Homo erectus wasn’t the first human species to leave Africa 1.8 million years ago, fossils suggest


The earliest ancestral members of the human lineage may have left Africa earlier than generally thought, a new study of fossil teeth suggests.
Modern humans, Homo sapiensare the only living member of the human lineage, Homowhich appeared in Africa around 2 to 3 million years ago and first left this continent a a few hundred thousand years ago. But many others extinct human species previously roamed the Earth, like Homo habilisbelieved to be an early stone tool maker, and Homo erectusthe first to regularly preserve the tools she made.
The Dmanisi fossils have sparked intense debate due to the unusual level of variation they exhibit. Many researchers have suggested that these specimens all belong to H. erectusthe anatomical diversity observed between specimens resulting from factors such as natural differences between the sexes. Other scientists have argued that the Dmanisi fossils represent two distinct human species. One, nicknamed Georgian homoseemed more closely related to the predecessors of humans known as australopiths, while the other, Homo caucasianseemed more similar to early human species.
Resolving this controversy could reveal whether H. erectus was the first human species to leave Africa, or if others preceded it, study co-author Victor Néryhistorian and archaeologist at the University of São Paulo in Brazil, told Live Science.
Previous analyzes of the Dmanisi fossils have focused primarily on the skulls. In the new study, published December 3 in the journal PLOS Oneinstead, researchers focused on the similarities and differences between the teeth.
Scientists analyzed 24 teeth from three individuals in Dmanisi. They compared them not only with each other, but also with 559 teeth from other species, including australopiths, early humans such as H. habilis And H. erectusand modern humans.

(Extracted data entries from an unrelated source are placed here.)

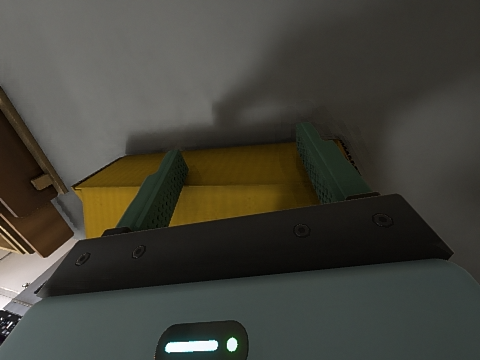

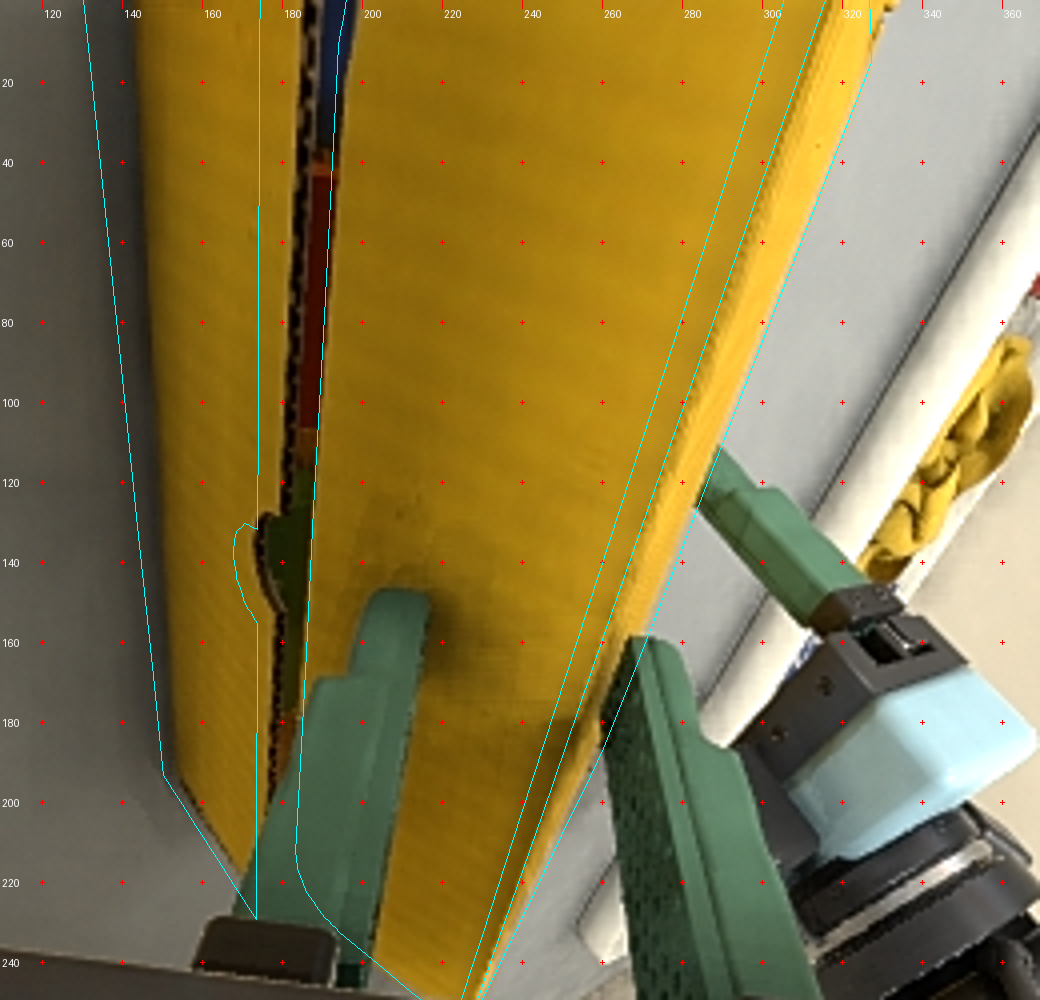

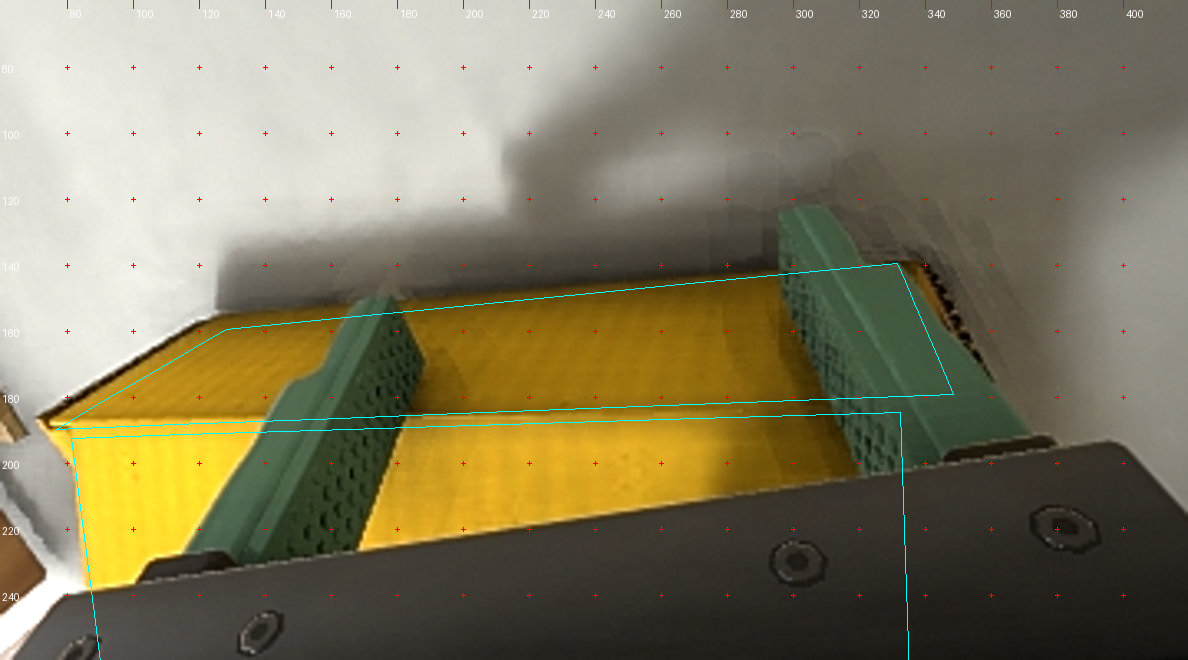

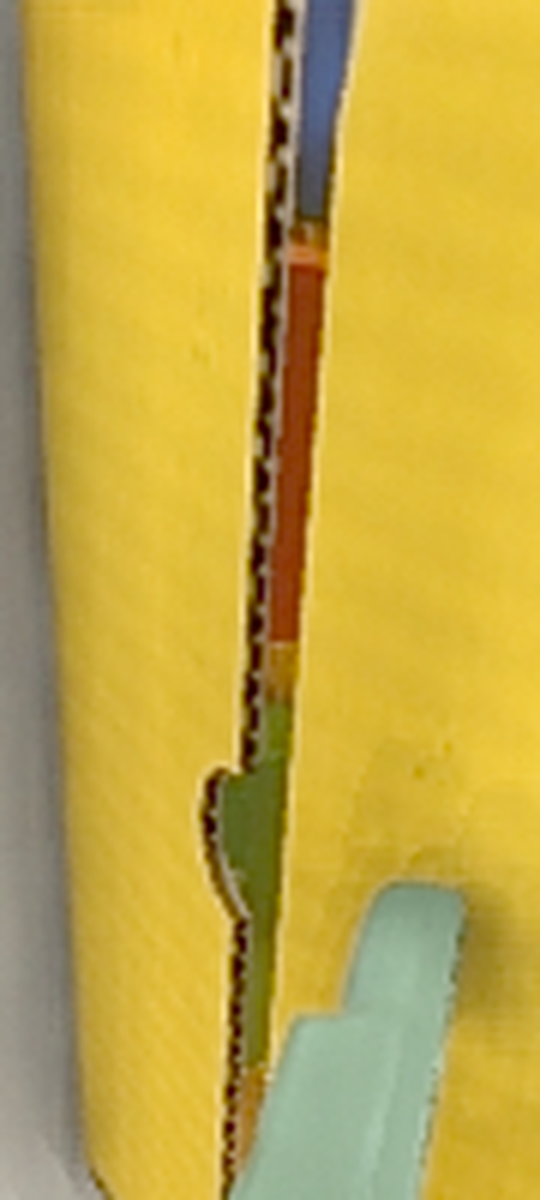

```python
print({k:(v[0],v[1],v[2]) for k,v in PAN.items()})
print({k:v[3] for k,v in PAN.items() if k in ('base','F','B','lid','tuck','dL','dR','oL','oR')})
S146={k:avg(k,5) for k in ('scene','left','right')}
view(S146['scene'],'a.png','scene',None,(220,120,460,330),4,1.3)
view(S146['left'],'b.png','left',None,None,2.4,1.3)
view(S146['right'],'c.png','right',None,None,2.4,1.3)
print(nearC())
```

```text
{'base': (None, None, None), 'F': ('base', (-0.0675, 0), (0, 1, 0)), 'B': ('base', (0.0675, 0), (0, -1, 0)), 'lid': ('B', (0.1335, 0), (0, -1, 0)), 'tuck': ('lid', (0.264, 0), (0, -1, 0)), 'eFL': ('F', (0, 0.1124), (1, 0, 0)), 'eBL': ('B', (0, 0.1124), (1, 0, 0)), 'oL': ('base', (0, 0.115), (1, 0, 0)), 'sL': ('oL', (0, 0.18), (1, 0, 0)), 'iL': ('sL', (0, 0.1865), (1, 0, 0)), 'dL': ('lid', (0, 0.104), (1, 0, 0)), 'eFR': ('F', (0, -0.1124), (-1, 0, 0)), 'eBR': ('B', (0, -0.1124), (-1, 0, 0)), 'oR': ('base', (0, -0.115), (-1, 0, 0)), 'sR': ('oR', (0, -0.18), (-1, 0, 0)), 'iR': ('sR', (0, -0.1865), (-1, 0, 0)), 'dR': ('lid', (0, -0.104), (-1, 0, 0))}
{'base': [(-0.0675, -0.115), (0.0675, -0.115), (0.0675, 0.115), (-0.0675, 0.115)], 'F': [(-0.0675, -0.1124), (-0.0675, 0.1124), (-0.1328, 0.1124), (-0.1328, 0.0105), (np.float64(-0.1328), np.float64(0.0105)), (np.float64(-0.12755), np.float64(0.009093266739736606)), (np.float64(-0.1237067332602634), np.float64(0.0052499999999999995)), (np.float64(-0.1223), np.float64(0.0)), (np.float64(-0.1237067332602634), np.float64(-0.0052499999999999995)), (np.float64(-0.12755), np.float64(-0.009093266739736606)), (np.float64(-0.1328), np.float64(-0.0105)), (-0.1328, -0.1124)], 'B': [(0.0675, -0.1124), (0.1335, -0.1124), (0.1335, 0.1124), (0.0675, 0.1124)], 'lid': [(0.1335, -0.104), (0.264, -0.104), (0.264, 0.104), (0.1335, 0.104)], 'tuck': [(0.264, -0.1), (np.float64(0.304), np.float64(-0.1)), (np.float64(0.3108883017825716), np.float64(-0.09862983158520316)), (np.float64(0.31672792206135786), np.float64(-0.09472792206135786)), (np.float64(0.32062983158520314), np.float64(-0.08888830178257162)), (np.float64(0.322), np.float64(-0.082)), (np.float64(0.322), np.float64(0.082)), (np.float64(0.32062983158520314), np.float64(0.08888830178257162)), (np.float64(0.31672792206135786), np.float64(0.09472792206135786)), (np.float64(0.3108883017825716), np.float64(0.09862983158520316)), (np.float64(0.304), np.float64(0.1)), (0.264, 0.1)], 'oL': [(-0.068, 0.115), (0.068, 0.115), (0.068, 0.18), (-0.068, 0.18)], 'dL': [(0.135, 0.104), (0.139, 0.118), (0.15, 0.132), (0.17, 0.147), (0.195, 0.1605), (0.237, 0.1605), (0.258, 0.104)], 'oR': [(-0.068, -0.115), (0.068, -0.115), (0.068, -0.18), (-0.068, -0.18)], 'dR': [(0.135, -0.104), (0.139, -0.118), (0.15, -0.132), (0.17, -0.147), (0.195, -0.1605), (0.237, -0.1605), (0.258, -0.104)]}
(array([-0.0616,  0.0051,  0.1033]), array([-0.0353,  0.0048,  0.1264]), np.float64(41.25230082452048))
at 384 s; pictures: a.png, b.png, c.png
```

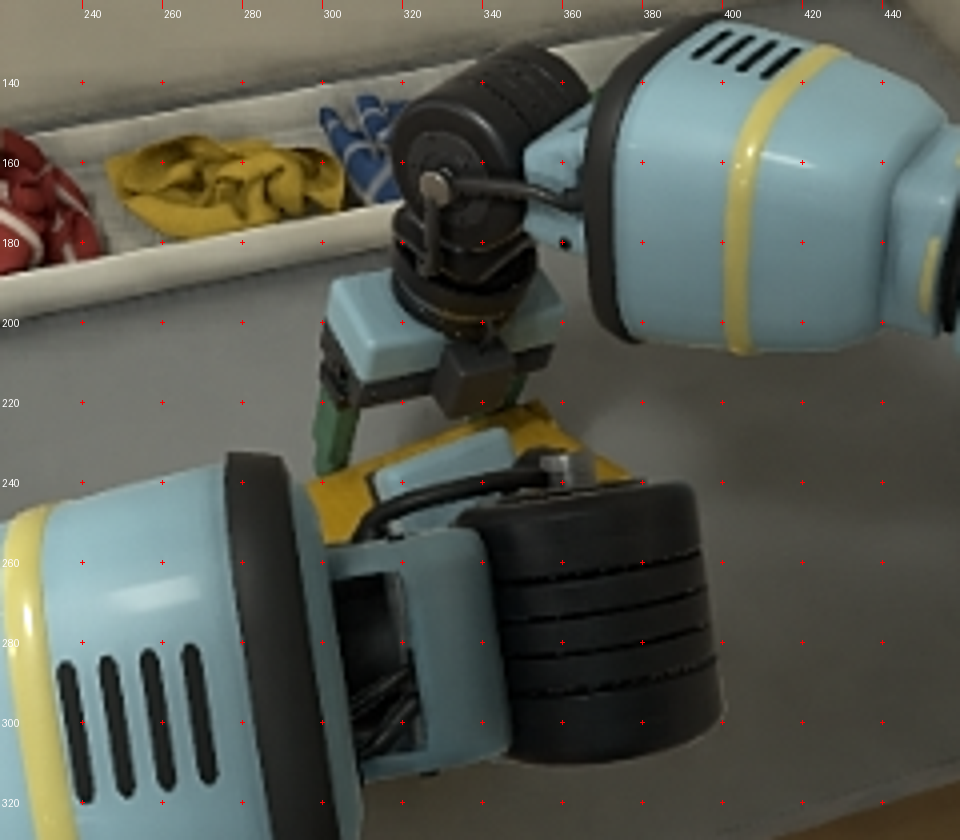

The researchers found that the teeth appeared to fall into two groups, one closer to australopiths and the other more similar to early humans. The differences between these groups were particularly evident in the teeth of the upper jaw.
These dental findings suggest “that there was probably more than one species present in the Dmanisi region”, co-author of the study. Mark Hubbedirector and professor of anthropology at the University of Tennessee at Knoxville, told Live Science.
The scientists noted that the differences between these two groups of teeth were similar to the levels of differences observed between the sexes in chimpanzees and gorillas. This raises the possibility that they represent the teeth of both sexes in the same species. However, researchers argued that the Dmanisi fossils did not come from a single human species, since the group most similar to australopiths had relatively large third molars, in contrast to the tendency for humans to have smaller third molars compared to their parents.
“I agree with the authors that Dmanisi probably has more than one lineage represented,” Chris Stringera paleoanthropologist at the Natural History Museum in London who was not involved in this study, told Live Science. The big but little brain “the skull looks much more primitive than the others – at least [H.] habilis-like, otherwise Australopithecus. The others could still represent a very primitive form of [H.] erectuswhich has been the dominant opinion until now.
If one accepts the new study’s findings that two species were present in Dmanisi at the same time, then the larger implication is that “there was an older, more ‘primitive’ species that migrated out of Africa than is generally thought, which is quite interesting.” Karen Baaba paleoanthropologist at Midwestern University in Glendale, Arizona, who was not involved in this work, told Live Science.
If the human species had actually left Africa before H. erectusthese early humans “could have given rise to distant descendants like [H.] luzonensis, [H.] floresiensis And Meganthropist“, added Stringer. (Fossils of Meganthropistan extinct primate, were first discovered in Indonesia in the 1940s, and scientists have long wondered whether they were an ape, an australopith, or a member of an early human species.)
However, Baab cautioned that these new findings do not conclusively prove that there was more than one species in Dmanisi. For example, she noted that the new study’s analysis of lower jaw teeth suggested that these fossils might belong only to H. erectusand not two species.
Although the new study claims that the simplest explanation for its results is that multiple species existed at Dmanisi, the simplest explanation might actually be “to propose a single, albeit highly variable, species where some individuals retain more ancestral characteristics and others drift more toward later species.” Homo erectus” said Baab.